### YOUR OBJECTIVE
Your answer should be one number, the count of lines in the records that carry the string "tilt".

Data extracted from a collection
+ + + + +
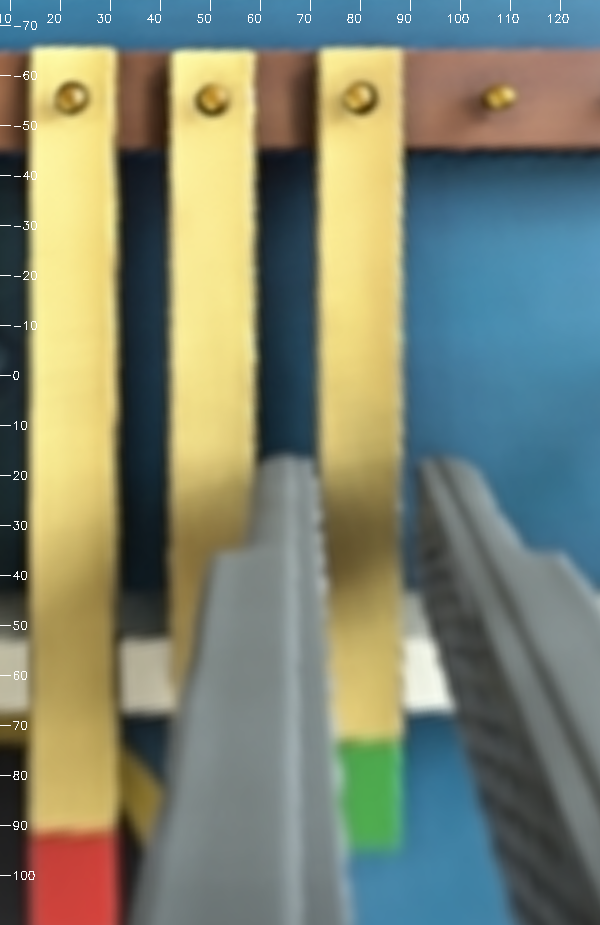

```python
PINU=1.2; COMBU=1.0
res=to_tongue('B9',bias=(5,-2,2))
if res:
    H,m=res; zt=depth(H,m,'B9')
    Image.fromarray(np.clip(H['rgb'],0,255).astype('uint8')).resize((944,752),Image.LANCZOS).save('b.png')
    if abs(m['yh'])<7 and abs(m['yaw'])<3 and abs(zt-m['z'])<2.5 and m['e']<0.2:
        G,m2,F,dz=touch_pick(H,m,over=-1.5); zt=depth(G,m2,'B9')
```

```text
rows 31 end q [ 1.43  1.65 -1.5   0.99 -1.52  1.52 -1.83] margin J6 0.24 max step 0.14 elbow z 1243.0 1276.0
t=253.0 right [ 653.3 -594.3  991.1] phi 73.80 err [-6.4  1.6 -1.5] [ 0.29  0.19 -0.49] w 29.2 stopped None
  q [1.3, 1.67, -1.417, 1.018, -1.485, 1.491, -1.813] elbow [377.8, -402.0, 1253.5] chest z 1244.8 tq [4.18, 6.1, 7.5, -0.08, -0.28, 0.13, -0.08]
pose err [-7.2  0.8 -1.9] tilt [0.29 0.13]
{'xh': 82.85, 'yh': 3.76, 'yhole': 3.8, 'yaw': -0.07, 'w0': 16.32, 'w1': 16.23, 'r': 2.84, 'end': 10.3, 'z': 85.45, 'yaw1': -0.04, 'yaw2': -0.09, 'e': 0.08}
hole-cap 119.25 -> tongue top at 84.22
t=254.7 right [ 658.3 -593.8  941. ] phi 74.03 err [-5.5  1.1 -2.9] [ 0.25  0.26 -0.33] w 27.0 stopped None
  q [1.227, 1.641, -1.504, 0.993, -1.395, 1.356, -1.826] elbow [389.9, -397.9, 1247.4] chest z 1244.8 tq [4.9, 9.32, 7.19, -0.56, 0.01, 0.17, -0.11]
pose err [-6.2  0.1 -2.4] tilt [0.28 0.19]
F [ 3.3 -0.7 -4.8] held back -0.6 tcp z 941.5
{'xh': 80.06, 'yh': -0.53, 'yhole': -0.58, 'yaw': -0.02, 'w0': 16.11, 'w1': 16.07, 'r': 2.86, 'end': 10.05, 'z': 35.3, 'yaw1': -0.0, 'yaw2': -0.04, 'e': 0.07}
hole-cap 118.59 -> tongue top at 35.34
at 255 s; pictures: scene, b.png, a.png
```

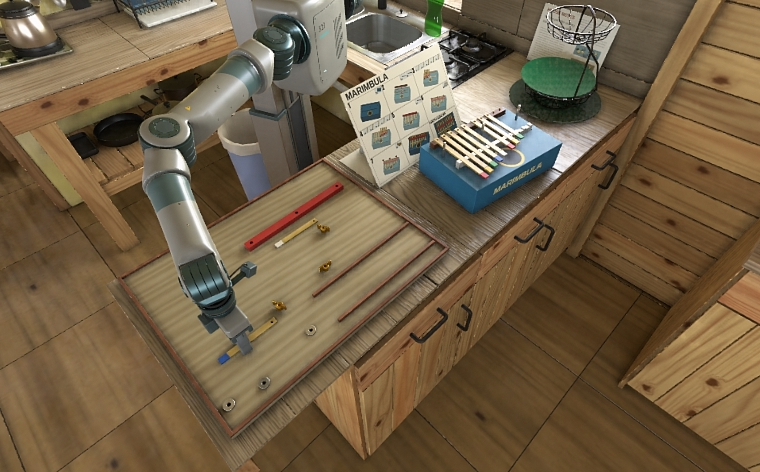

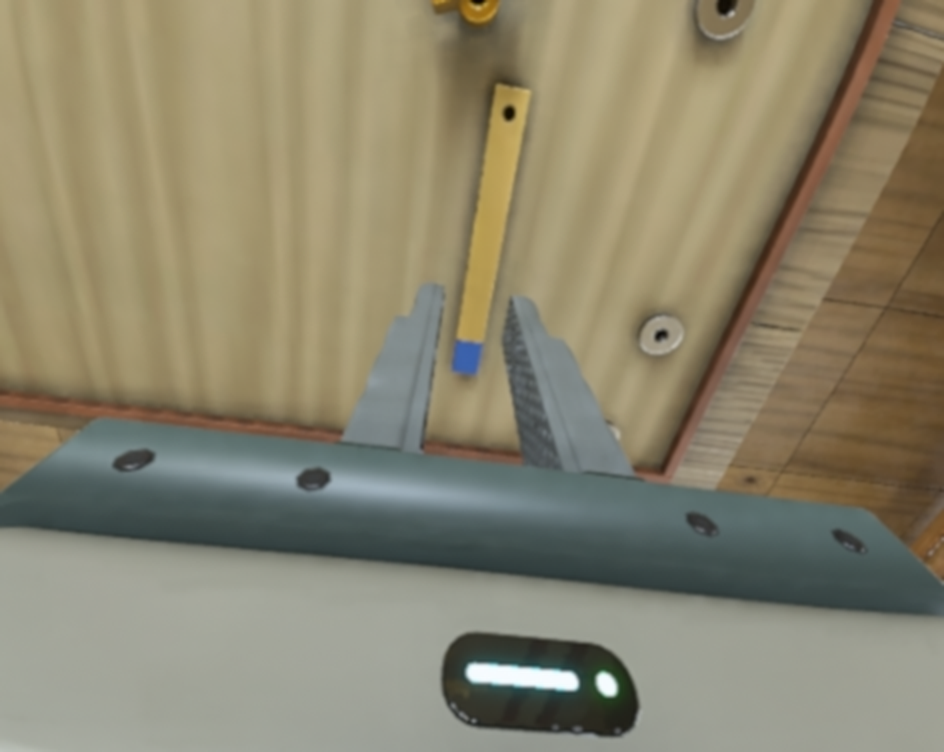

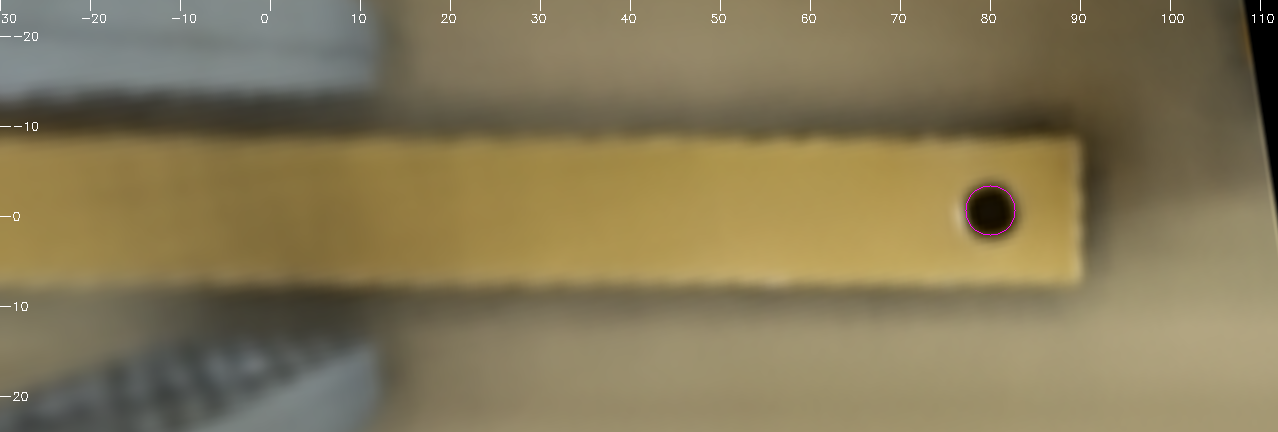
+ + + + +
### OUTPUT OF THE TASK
2